Non per nulla la delegazione del golpista Guaidò tornava a casa con le pive nel sacco dall'incontro la sera dell'11 febbraio in Vaticano. Il direttore ad interim della Sala Stampa della Santa Sede, Alessandro Gisotti, dava notizia dell'incontro ma si limitava a sottolineare “la profonda preoccupazione perché si trovi con urgenza una soluzione giusta e pacifica per poter superare la crisi, nel rispetto dei diritti umani e cercando il bene di tutti gli abitanti del Paese, evitando uno spargimento di sangue”. Nessun riconoscimento dei golpisti dal Vaticano, almeno ufficialmente.
Il Venezuela è finito nel mirino dell'imperialismo americano per la politica antimperialista condotta dal governo di Caracas e perché ha grandi riserve di minerali preziosi e le maggiori riserve petrolifere del mondo, stimate in oltre 300 miliardi di barili, sei volte superiori a quelle americane sulle quali stanno mettendo le mani le concorrenti imperialiste Russia e Cina.

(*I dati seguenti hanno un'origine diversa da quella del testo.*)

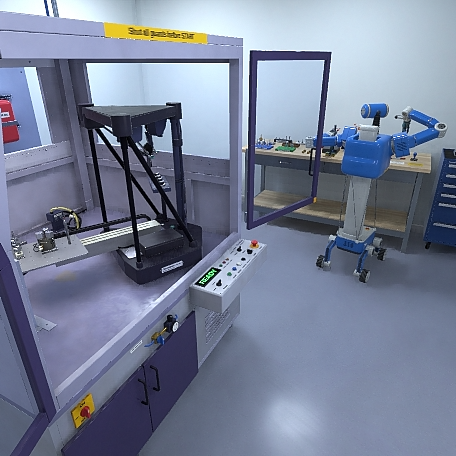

La nuova Via della seta cinese, attraverso i progetti finanziati dalla banca di investimenti Aiib e dal fondo per lo sviluppo Silk Road Fund cinesi, è arrivata in Sudamerica nel 2017 con l'adesione di Panama seguita da altri 14 paesi, per ultimo l’Ecuador nel dicembre 2018. La controffensiva dell'imperialismo americano per parare i colpi del principale rivale economico, il socialimperialismo cinese, ha portato l'amministrazione del fascista Trump a affondare il colpo contro il Venezuela.

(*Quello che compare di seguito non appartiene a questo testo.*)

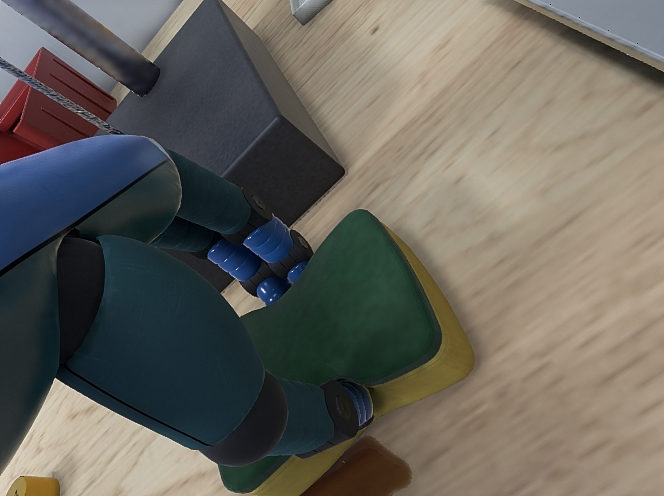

Secondo una ricostruzione del New York Times , il golpe sarebbe stato messo a punto alla Casa Bianca dal senatore repubblicano della Florida Marco Rubio, d'intesa col vicepresidente Mike Pence e il consigliere per la sicurezza nazionale John Bolton, accettato da Trump il 22 gennaio e messo in atto il giorno seguente con l'autoproclamazione di Juan Guaidó. Se sia andata effettivamente così o meno non lo sappiamo, i risultati sono sotto gli occhi di tutti col Venezuela di Maduro messo nel mirino di un'aggressiva campagna interventista dei paesi imperialisti.